Fish Over Fame in Montauk
Upfront is Mecca to surfcasters this time of year, the frontage being the semicircle of rocky beach and headland that surrounds the Montauk Point Lighthouse.
On Monday morning early, striped bass were being caught with regularity as the sun lighted the white hulls of boats, some close, others farther offshore by degrees like so many stepping stones to Block Island, also lit bright by the sun’s early rays. Casters said black darters, a swimming lure, had done the trick in the dark, according to one, Steve Kramer, but the darters were replaced by bucktails festooned with white or red pork-rind trailers at dawn.
Steve Van Derlofske, a wetsuited caster from East Islip, was caught between a freelance videographer promising him future YouTube stardom and an offshore rock perch with its promise of striped bass. “What kind of lure is that?” the video man asked, panning his lens the length of Van Derlofske’s rod to the lure in question.
“It’s a bucktail. Listen, I’ve got to swim to that rock,” the caster said, having chosen fish over posterity.
Meanwhile, in the Montauk Point State Park’s lower parking area, campers were circled like prairie schooners. Casters who had worked the southeast swell through the night lay about on picnic benches, some dozing, others laying wetsuits out to dry.
Martin Fischer was suiting up, his wife, Danielle, smiling on the camper’s steel front stoop and praising its comfort as compared to the Bronco they used to spend days in. “We used to go to Hither Hills to shower.” The couple had arrived in the early morning hours from Amityville. “I’ve been coming here since I was six or seven,” Fischer said. “I’ll spend 16 hours in this wetsuit today.” Actually three separate wetsuits, he said. He switched into dry ones every few hours.
Paul Leo, a friend, had arrived from Farmingdale at 4 a.m., and Donny Rivera, another buddy, had come up from Trinity, Fla. “I got in last night. It’s the first time back here since I moved.”

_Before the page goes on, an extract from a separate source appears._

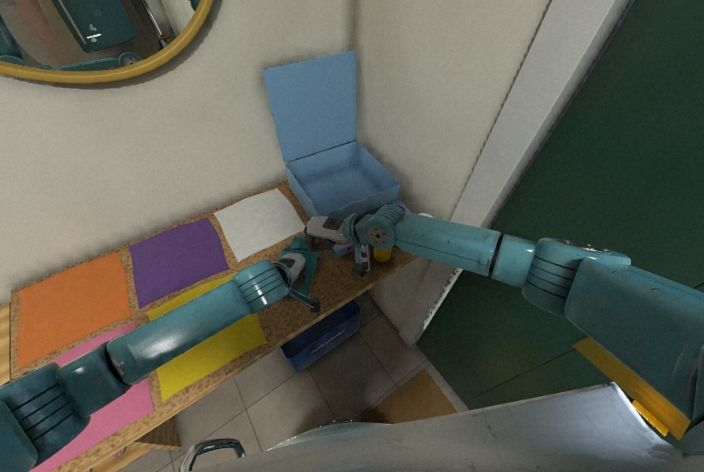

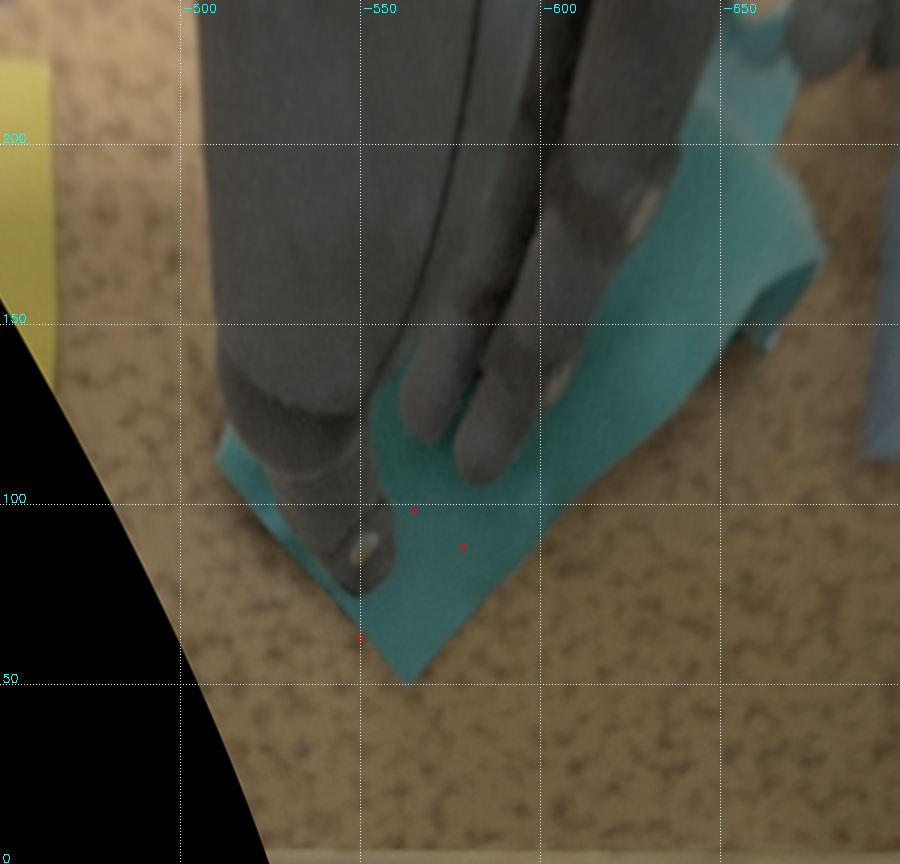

Most of the action took place on the north side of Montauk Point, where Allen Vollmer of West Babylon caught the 43.6-pound striper that won two tournaments held Friday and Saturday. One was held from Paulie’s Tackle Shop in Montauk, the other sponsored by the State Parks Department. A bunker chunk did the trick, causing the bass to choose it over the peanut bunker, large spearing, snappers, and mullet, the prey species being offered by Neptune.
Billy Fisher caught a 37.17-pound bass during the Paulie’s contest, in which 133 casters competed.
In the ongoing Montauk SurfMasters tournament for striped bass, Klever Oleas caught a 26-pound bass to knock Atilla Ozturk’s 20.6-pounder into second place in the wader division. Fred Kalkstein, an organizer of the SurfMaster tournament and a competitor in its wetsuit division, swam to his favorite rock in one of the Montauk moorland coves on Monday evening only to be “lifted” from it by waves from the intermittent pulse of swells out of the southeast.
“I got knocked off and swam back out. I made three casts twice. The second time I got lifted off I did backward somersaults. I will be out again tonight,” Kalkstein said on Tuesday morning.
Harvey Bennett at the Tackle Shop in East Hampton has also been recommending that surfcasters use black darters or any other swimming lure on an outgoing tide in the darker times of day.
Bennett reported the influx of false albacore continuing in Gardiner’s Bay, although the wind has been adversarial of late.